In smaller job shops or maintenance organizations, the term “electrical safety program” unfortunately tends to take on an informal meaning. “Yep, we do lockout/tagout, it’s in our safety program” misses quite a bit of what’s meant. For one thing, lockout/tagout does not address work involving electrical hazards [Art. 130], such as taking voltage measurements or conducting thermography. It addresses putting the equipment into an electrically safe condition [Art. 120].
The first thing to understand is this is the name of a program. It’s not a few lines added to the company’s existing safety program. It does, however, integrate with that program. NFPA 70 defines it as, “A documented system consisting of electrical principles, policies, procedures, and processes, that directs activities appropriate for the risk associated with electrical hazards.”
Informative Annex E, Electrical Safety Program, provides additional insight. It briefly outlines the principles [E.1], controls [E.2], and procedures [E.3] — but that’s not the whole story. If you turn to Chapter 1 of NFPA 70E, you find:
- Article 105. Employer responsibilities and employee responsibilities.

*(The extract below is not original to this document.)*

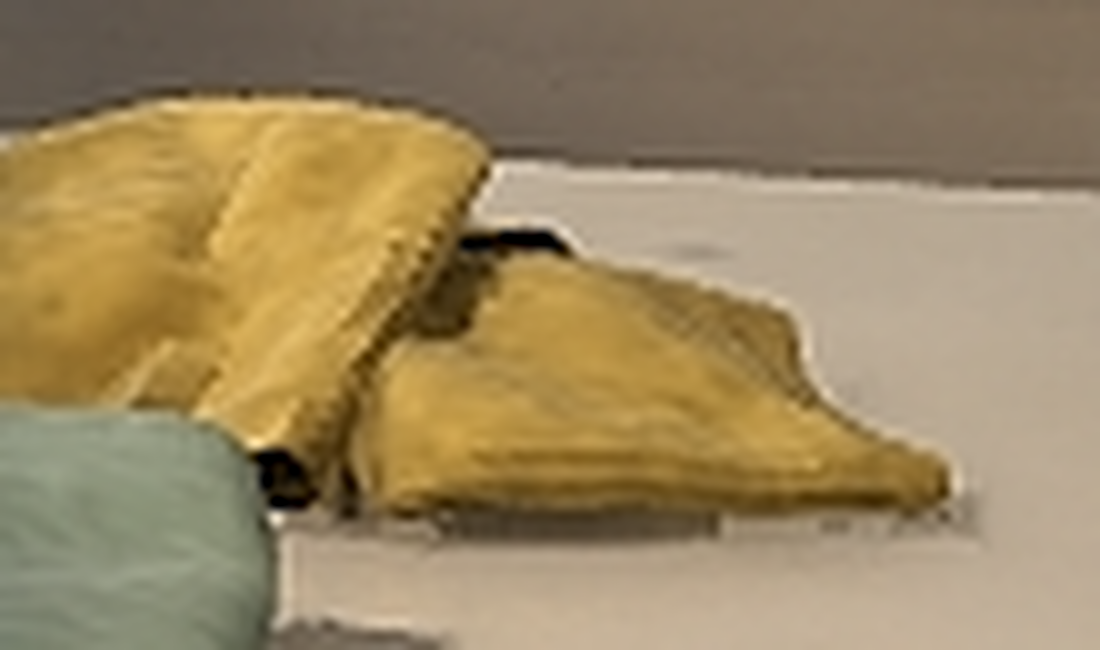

- Article 110. General requirements (a good guide for developing your electrical safety program)
- Article 120. How to make it “not hot.”
- Article 130. How to work it hot.
But that’s still not the whole story. Chapter 2 covers the safety-related maintenance requirements. This part is often overlooked, but it’s crucial. If there is any sign that equipment is not properly maintained, you must assume it is hazardous until methodically proven otherwise. Which means applying the tedious and extensive requirements of Art. 130. Just as an example, a panel cover with a missing bolt is a maintenance defect. If you see that, you must assume there are other maintenance defects.

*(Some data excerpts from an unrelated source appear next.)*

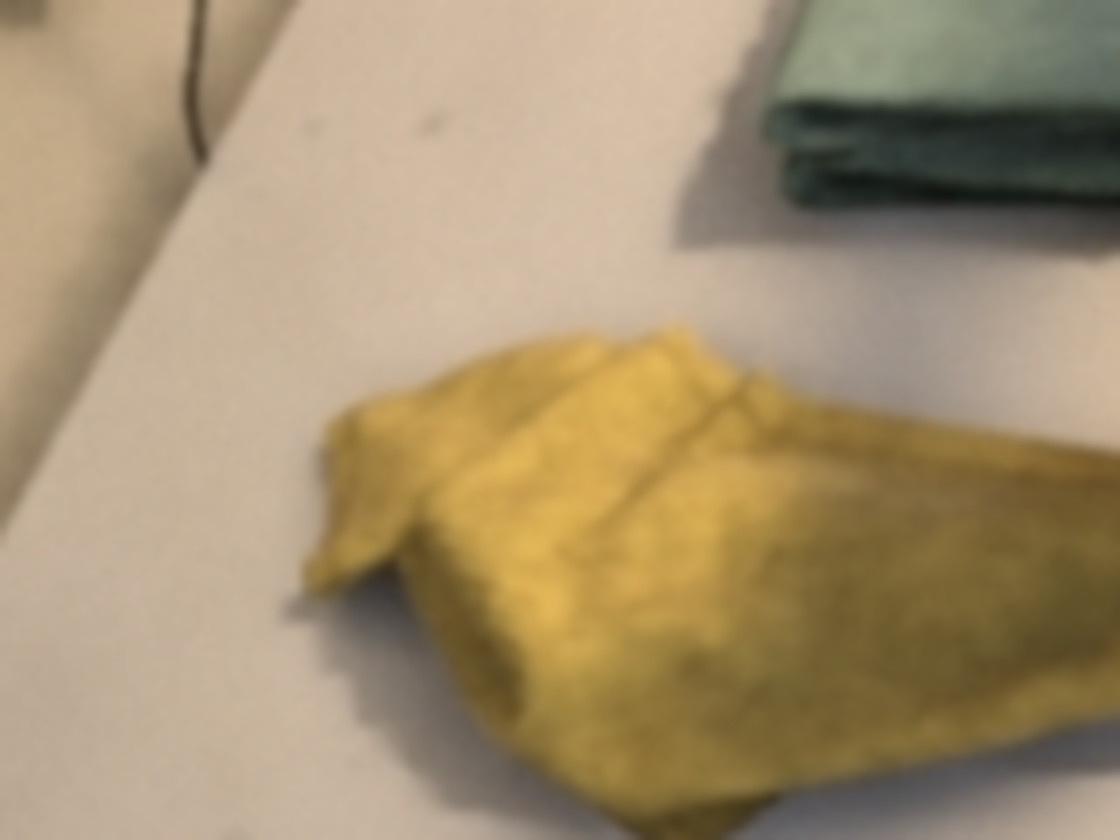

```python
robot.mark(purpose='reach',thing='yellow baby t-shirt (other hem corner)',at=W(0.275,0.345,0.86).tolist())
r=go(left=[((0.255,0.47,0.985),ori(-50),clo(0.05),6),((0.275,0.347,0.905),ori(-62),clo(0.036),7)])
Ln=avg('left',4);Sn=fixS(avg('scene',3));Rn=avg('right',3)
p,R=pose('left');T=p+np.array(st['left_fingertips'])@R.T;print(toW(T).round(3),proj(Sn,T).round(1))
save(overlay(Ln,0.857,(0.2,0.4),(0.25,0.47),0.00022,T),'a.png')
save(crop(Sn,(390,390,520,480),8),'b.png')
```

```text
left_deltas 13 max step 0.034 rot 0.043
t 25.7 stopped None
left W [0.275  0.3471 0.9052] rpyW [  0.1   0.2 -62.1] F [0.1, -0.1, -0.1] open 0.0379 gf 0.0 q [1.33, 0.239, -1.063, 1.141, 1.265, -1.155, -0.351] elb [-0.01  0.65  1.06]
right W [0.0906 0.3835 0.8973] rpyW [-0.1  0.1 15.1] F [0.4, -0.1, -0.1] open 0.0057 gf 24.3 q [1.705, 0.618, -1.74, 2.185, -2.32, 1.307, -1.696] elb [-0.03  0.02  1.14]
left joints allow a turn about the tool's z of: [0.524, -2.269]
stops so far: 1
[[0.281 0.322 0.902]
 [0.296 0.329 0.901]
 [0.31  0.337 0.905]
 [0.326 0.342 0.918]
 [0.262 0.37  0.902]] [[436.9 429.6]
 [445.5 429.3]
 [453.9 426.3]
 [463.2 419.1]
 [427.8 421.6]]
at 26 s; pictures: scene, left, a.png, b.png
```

Then Chapter 3 covers the safety requirements for special equipment. Among these are batteries and capacitors, both of which the typical industrial/commercial electrician is likely to encounter. UPS systems with rack-mounted batteries are fairly ubiquitous, and power factor correction capacitors are commonly installed at the service entrance to avoid the utility’s power factor penalty. In plants where power factor is actually understood, power factor capacitors or power factor corrected variable speed drives are installed at large motors.
So we can see the term “electrical safety program” means much more than a glossary entry can convey — and that’s still not the end of the story. It’s a reality that test equipment does not have an easy life. It gets dropped, exposed to overvoltages, and variously used and abused. While it’s designed to be amazingly tough, there are limits to what it can take.
In power generating stations and large industrial facilities, there is yet another aspect to the electrical safety program. It’s the metrology lab, the place where test equipment is inspected and maintained. This lab also sends test equipment out for calibration and recertification. A smaller maintenance operation or other smaller concern can’t support its own in-house metrology lab, but it can outsource to a third party that has its own such lab or at least send suspect equipment to the manufacturer for assessment and reconditioning.
Now you have an overview of the whole story. If you see a big gap between this story and what you have for an electrical safety program, how do you close that? You could hire someone to work inhouse as your electrical safety program manager. Or you could outsource to a firm that specializes in this. If the gap isn’t very big, you can find templates available for you to DIY it, but think first about how you’ve gone behind DIY electrical work done by a friend or neighbor. If you are not a qualified person, electrical safety is a poor choice for learning by trial and error.